The grant or denial of the request is within the sole discretion of

the Court. Filing a request for an attorney does not extend your time

in which to file a civil action. Both the request and the civil action

must be filed within the time limits as stated in the paragraph above

("Right to File A Civil Action").

FOR THE COMMISSION:

2/18/00

DATE Carlton M. Hadden, Acting Director

Office of Federal Operations

CERTIFICATE OF MAILING

For timeliness purposes, the Commission will presume that this decision

was received within five (5) calendar days after it was mailed. I certify

that this decision was mailed to complainant, complainant's representative

(if applicable), and the agency on:

2/18/00

Date Equal Employment Assistant

1 On November 9, 1999, revised regulations governing the EEOC's federal

sector complaint process went into effect. These regulations apply to

all federal sector EEO complaints pending at any stage in the

administrative process. Consequently, the Commission will apply the

revised regulations found at 64 Fed. Reg. 37,644 (1999) where applicable,

in deciding the present appeal. The regulations, as amended, may also be

found at the Commission's website at WWW.EEOC.GOV.

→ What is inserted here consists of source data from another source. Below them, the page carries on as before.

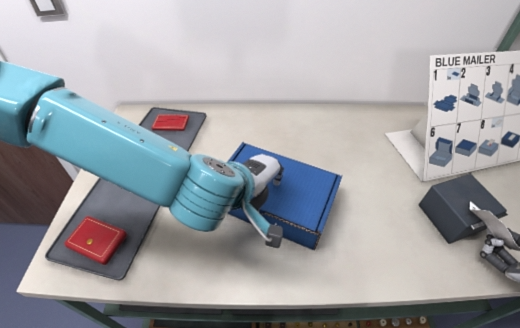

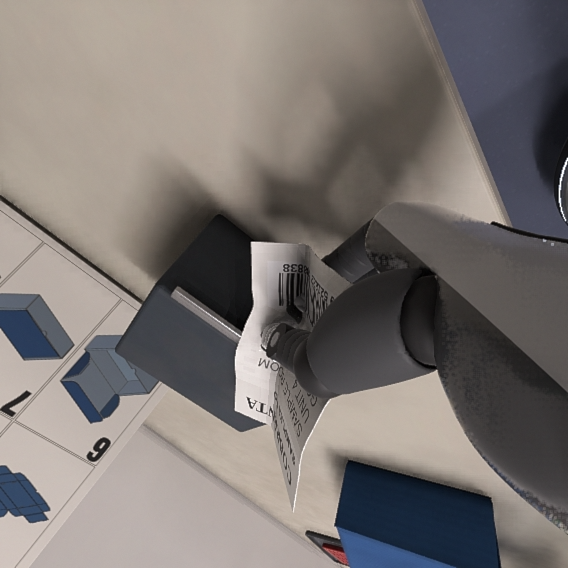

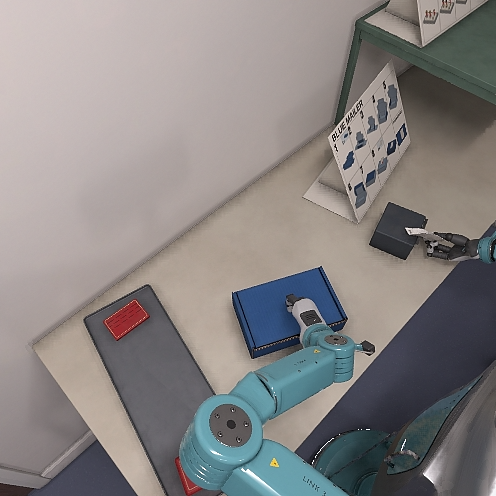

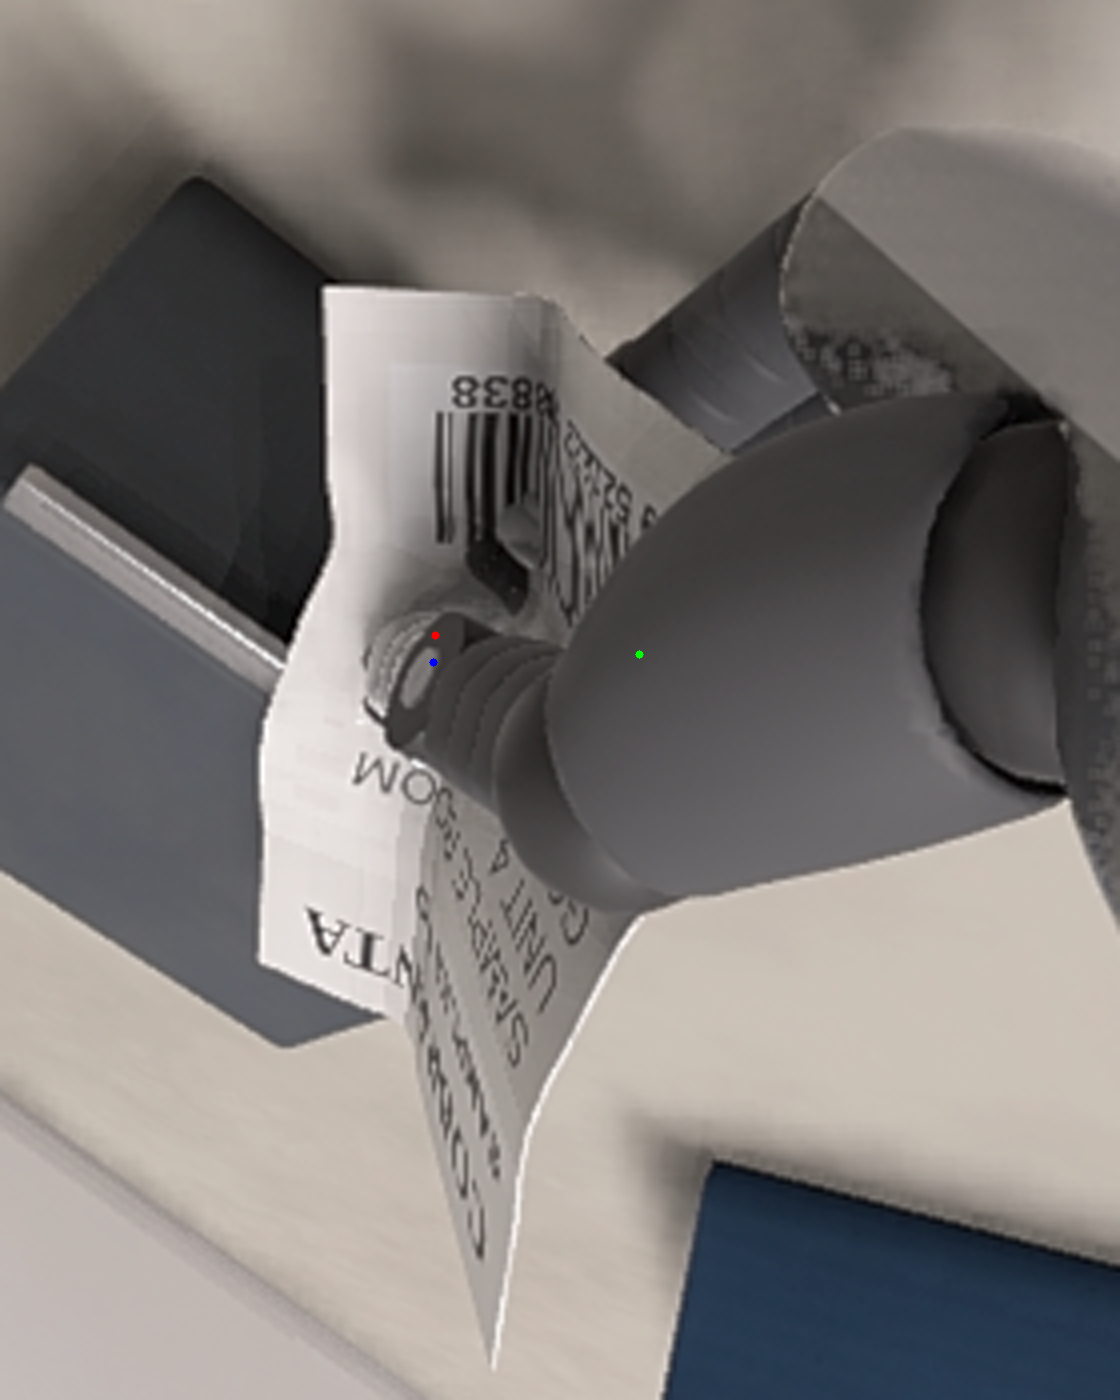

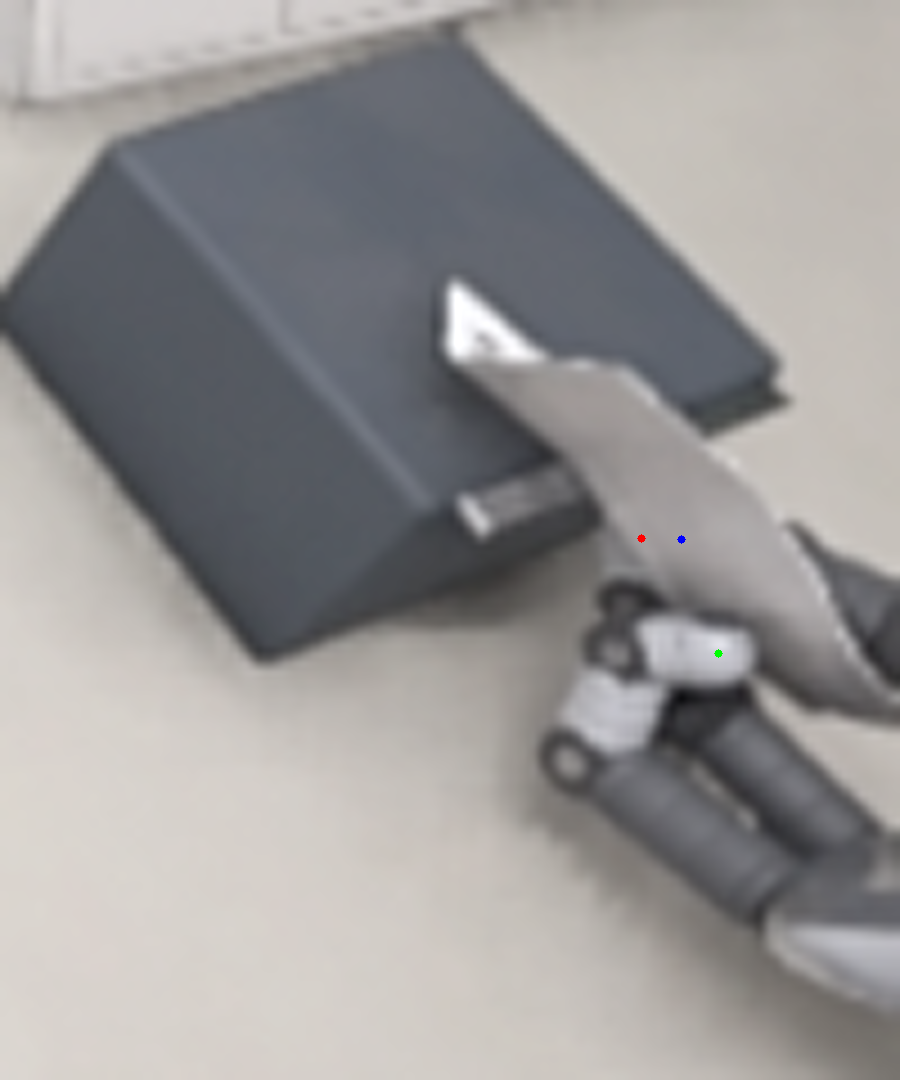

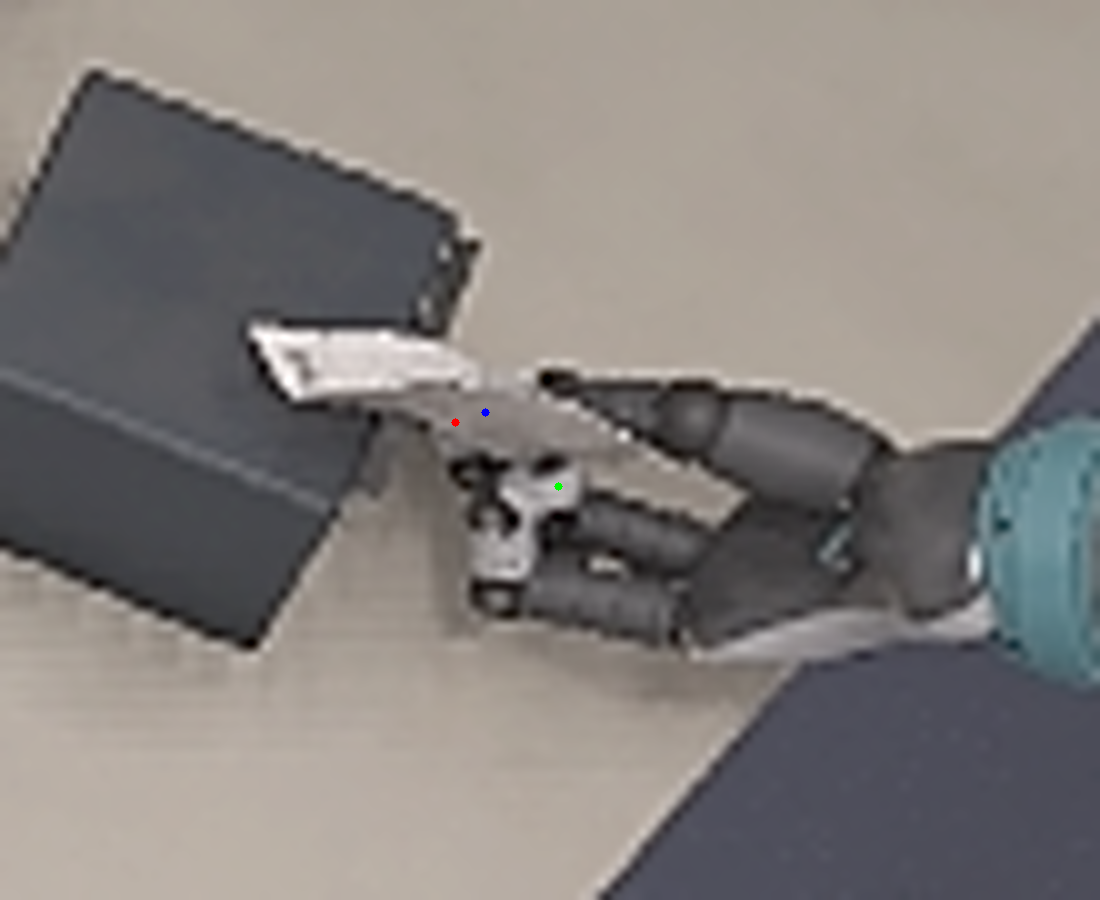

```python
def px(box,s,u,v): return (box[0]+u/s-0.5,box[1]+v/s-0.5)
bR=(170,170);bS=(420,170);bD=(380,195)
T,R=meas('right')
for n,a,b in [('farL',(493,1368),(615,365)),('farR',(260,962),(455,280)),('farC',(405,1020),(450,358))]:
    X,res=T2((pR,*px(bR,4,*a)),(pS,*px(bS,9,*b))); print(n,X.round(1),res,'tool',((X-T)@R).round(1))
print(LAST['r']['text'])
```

2 Complainant disputes most of the contents of her affidavit which

the investigator provided following an interview of complainant, but

has provided a supplemental statement for the record. Accordingly, the

Commission has disregarded the contested affidavit and instead considers

the supplement statement in its place.

3 While complainant has alleged that S1 made disturbing comments

to her such as "don't you believe in birth control," and "Hispanic

women are lazy," we find that the preponderance of record fails to

support complainant's allegation. S1 categorically denies making any

derogatory statement regarding complainant's pregnancy or Hispanic women.

In addition, despite complainant's assertions, none of the witnesses

identified by complainant confirmed hearing S1 make such statements.

Moreover, many of the witnesses found it unlikely that the alleged

statements were made by S1. It should be noted that complainant failed

to request a hearing at which the credibility of the witnesses could

have been explored.

4 D1 was the Reviewing Approving Official for complainant's 1994 PIPR.